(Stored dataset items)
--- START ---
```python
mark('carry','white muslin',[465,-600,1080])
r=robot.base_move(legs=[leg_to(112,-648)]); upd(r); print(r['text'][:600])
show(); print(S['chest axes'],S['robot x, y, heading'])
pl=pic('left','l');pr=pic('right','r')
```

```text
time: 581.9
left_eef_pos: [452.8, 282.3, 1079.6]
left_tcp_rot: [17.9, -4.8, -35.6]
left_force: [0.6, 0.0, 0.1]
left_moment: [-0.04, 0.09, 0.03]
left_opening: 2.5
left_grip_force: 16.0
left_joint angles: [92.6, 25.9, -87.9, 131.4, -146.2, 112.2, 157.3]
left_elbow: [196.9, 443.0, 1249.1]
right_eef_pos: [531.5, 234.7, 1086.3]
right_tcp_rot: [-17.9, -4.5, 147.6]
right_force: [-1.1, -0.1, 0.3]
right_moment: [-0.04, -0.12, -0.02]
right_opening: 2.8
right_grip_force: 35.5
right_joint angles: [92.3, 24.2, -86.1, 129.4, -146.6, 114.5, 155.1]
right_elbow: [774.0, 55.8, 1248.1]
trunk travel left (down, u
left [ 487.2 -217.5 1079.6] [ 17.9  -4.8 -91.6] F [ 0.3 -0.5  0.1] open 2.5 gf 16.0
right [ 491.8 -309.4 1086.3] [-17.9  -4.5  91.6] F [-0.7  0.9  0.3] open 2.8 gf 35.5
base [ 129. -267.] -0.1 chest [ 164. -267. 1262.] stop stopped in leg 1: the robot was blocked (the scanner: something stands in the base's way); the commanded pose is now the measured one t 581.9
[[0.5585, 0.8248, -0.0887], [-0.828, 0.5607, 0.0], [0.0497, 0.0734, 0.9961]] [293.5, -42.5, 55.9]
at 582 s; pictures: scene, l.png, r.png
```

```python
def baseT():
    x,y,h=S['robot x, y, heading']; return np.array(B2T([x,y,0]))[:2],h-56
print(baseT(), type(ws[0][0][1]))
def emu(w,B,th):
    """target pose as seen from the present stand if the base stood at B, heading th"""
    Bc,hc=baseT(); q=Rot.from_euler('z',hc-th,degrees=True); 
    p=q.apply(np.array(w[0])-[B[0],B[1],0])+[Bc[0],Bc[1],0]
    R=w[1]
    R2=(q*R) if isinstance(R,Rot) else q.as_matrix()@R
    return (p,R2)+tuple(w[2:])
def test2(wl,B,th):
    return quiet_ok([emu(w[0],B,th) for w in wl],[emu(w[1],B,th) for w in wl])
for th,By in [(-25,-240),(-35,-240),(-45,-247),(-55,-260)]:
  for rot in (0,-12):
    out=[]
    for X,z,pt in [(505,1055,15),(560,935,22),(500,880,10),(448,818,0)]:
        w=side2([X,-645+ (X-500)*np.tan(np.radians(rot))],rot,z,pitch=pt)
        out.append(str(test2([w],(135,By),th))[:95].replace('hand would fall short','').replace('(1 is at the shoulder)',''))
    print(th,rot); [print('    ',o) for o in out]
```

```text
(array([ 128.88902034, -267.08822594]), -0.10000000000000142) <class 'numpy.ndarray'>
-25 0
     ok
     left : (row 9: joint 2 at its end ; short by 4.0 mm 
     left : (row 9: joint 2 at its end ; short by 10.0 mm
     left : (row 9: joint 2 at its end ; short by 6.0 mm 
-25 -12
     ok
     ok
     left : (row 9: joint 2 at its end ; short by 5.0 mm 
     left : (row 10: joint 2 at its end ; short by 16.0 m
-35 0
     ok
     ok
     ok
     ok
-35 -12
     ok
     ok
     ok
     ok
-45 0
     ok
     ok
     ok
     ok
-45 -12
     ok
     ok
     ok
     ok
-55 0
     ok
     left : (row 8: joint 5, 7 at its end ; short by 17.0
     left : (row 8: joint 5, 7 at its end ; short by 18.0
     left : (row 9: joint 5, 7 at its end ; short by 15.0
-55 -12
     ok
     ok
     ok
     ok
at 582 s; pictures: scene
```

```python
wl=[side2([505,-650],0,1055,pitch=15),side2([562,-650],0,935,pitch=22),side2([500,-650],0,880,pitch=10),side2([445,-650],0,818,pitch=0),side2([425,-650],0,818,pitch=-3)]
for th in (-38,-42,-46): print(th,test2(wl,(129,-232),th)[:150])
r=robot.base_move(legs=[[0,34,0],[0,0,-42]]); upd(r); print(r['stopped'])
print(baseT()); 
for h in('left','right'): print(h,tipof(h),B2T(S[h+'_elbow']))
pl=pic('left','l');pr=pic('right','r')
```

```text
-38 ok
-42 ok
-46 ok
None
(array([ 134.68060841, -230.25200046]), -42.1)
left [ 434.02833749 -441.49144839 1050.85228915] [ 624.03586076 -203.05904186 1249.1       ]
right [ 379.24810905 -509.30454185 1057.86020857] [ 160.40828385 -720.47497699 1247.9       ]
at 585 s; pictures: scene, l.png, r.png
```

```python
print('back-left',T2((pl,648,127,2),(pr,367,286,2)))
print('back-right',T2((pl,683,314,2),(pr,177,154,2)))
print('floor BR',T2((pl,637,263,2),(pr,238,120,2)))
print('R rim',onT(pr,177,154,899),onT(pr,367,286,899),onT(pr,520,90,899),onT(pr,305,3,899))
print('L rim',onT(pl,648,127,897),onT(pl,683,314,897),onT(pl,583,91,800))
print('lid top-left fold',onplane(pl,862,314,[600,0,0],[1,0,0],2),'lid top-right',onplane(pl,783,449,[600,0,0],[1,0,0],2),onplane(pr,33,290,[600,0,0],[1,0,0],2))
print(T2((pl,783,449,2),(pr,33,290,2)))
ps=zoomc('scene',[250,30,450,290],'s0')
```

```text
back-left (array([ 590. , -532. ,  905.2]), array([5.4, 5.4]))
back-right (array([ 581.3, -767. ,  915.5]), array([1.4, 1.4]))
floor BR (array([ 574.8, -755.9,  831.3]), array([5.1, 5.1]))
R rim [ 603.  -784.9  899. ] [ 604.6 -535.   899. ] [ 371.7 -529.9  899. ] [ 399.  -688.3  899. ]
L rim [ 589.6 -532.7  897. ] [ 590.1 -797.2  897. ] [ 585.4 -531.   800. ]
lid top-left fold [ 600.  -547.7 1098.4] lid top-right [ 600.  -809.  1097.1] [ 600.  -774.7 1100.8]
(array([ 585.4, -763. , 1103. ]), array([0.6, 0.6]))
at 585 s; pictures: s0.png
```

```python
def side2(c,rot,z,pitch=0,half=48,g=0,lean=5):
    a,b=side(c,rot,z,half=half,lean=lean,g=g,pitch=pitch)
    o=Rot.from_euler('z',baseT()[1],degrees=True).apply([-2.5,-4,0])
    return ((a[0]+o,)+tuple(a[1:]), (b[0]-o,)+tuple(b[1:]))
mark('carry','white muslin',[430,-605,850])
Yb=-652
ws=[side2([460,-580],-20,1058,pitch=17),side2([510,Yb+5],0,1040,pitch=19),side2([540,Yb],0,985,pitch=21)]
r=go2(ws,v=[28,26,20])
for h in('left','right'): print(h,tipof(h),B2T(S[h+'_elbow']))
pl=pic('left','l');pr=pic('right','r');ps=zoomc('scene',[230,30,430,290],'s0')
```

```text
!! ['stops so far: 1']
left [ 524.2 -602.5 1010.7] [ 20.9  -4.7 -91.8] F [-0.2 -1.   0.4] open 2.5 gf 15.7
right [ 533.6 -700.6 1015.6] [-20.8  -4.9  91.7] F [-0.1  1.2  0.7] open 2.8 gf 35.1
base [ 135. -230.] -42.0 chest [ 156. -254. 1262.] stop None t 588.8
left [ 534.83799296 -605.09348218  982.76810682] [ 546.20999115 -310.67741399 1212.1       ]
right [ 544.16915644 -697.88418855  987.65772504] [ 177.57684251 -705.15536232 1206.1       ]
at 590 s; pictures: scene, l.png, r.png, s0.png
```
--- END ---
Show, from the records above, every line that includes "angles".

left_joint angles: [92.6, 25.9, -87.9, 131.4, -146.2, 112.2, 157.3]
right_joint angles: [92.3, 24.2, -86.1, 129.4, -146.6, 114.5, 155.1]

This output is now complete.